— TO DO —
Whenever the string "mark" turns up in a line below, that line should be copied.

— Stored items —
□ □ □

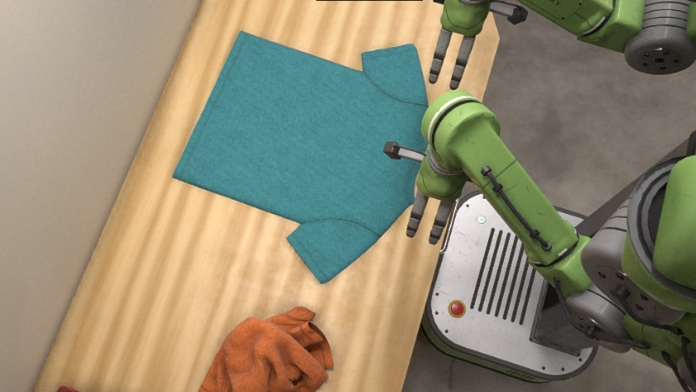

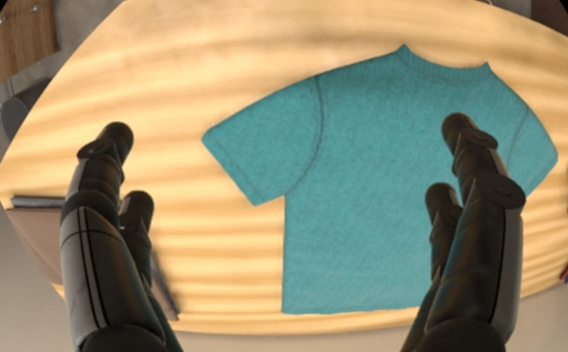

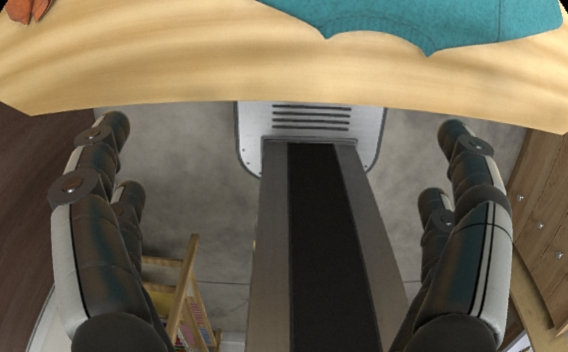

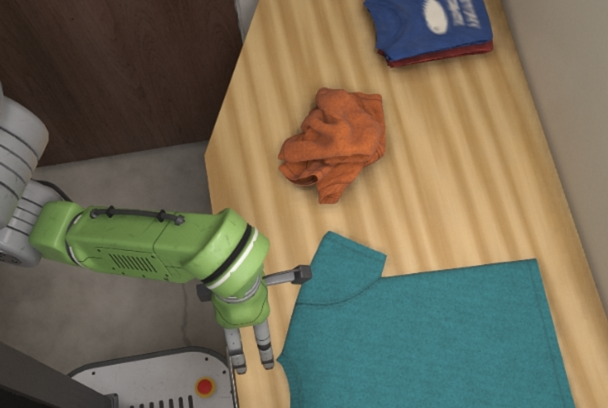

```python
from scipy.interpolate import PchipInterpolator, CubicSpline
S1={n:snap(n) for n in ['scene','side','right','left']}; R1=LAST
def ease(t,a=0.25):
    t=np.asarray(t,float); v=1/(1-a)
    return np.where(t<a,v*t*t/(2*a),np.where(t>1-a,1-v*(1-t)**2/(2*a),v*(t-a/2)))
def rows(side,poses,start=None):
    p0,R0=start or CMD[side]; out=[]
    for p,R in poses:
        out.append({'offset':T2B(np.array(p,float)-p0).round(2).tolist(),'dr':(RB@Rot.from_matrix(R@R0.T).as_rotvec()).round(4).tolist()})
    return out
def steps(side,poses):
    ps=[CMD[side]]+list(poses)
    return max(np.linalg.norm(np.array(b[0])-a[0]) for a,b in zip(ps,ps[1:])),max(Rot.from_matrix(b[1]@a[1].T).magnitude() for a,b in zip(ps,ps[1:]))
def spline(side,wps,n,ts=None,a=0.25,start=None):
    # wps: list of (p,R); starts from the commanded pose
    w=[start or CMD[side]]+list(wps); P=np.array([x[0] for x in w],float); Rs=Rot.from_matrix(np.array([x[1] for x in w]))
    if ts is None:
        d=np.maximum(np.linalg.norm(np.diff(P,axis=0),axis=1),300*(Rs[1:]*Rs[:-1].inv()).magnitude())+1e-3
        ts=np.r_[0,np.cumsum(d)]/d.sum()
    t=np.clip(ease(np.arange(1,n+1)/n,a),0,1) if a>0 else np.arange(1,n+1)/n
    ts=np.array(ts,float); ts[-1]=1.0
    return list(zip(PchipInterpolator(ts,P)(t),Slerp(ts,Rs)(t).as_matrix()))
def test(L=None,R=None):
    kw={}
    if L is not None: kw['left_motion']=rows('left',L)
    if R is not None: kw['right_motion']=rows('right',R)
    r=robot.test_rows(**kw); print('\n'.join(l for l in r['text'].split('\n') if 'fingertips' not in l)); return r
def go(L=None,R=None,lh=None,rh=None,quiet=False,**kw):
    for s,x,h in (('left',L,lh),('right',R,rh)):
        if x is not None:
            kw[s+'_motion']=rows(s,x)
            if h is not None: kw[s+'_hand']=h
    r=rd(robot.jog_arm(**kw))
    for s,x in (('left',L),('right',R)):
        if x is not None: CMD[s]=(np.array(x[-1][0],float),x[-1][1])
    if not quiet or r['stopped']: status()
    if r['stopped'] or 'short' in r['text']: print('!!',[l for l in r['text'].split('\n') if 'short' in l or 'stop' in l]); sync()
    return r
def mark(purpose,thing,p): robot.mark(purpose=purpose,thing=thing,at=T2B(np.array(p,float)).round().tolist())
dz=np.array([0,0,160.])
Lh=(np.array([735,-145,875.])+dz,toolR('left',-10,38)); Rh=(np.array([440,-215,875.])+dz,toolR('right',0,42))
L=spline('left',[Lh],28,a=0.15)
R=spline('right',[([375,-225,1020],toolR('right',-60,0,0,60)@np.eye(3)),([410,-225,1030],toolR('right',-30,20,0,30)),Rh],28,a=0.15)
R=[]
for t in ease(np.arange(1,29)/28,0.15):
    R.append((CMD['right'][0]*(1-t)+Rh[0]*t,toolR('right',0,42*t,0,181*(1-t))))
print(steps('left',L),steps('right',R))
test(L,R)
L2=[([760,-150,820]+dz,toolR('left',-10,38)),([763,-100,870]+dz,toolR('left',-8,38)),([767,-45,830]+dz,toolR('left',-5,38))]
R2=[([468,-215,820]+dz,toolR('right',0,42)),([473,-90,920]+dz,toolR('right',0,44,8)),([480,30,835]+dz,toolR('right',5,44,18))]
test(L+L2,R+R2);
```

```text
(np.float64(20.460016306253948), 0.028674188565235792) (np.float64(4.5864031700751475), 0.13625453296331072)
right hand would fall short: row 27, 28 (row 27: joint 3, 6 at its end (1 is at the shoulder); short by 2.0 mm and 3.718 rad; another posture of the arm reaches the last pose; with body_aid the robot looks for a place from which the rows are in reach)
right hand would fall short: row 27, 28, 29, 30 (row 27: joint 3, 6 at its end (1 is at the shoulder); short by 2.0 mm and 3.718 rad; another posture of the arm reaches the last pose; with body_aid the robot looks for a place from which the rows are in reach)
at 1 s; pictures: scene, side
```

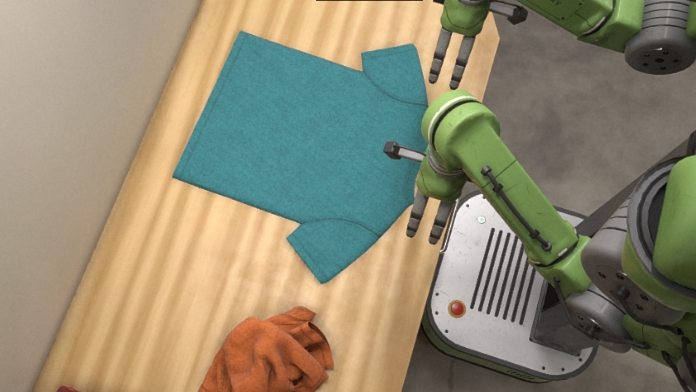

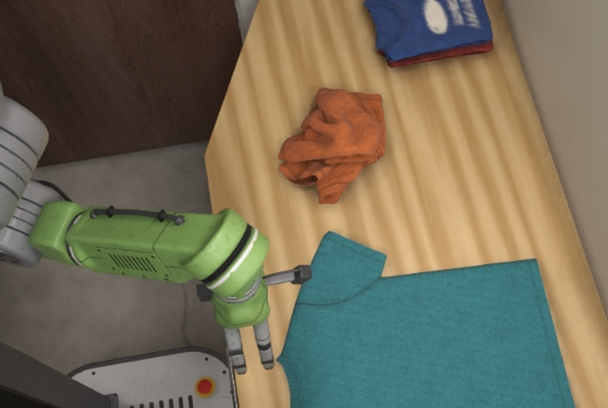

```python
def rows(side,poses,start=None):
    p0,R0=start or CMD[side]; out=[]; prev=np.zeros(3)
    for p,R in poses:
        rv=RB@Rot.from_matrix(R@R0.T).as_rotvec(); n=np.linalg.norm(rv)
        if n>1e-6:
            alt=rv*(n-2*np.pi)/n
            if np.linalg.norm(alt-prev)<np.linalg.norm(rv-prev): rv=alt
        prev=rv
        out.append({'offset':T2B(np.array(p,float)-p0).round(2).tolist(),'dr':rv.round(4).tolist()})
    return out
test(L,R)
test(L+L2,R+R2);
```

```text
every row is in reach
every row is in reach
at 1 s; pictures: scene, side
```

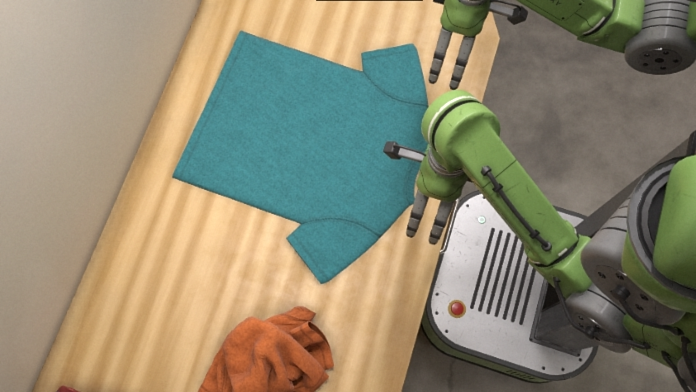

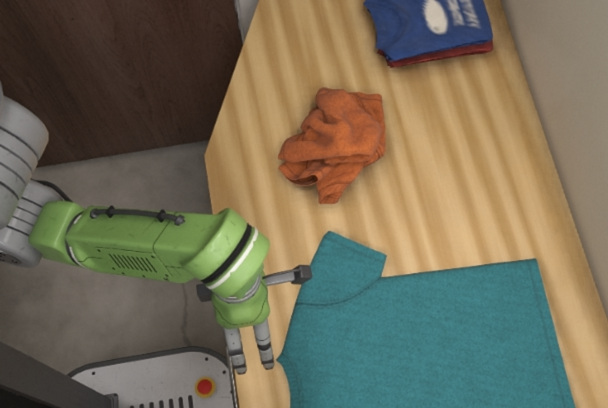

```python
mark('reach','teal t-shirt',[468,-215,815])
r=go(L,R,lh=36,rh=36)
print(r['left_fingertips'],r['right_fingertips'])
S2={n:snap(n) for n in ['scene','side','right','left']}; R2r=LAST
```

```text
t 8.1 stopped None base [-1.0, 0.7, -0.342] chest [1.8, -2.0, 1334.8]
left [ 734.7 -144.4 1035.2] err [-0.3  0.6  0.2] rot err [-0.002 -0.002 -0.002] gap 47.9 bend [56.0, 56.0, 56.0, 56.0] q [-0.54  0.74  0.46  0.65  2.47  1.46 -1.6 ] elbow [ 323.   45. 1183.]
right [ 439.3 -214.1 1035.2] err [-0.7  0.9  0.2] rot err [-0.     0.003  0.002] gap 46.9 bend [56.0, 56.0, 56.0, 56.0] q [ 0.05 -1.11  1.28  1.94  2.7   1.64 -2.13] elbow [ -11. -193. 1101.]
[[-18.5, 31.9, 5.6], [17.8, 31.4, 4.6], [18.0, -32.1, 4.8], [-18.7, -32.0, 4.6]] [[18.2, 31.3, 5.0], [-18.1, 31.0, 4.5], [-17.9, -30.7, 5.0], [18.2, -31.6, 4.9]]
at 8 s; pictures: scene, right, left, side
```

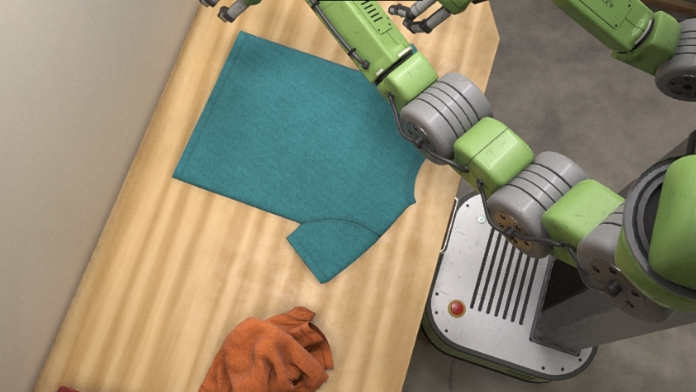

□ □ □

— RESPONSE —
def mark(purpose,thing,p): robot.mark(purpose=purpose,thing=thing,at=T2B(np.array(p,float)).round().tolist())
mark('reach','teal t-shirt',[468,-215,815])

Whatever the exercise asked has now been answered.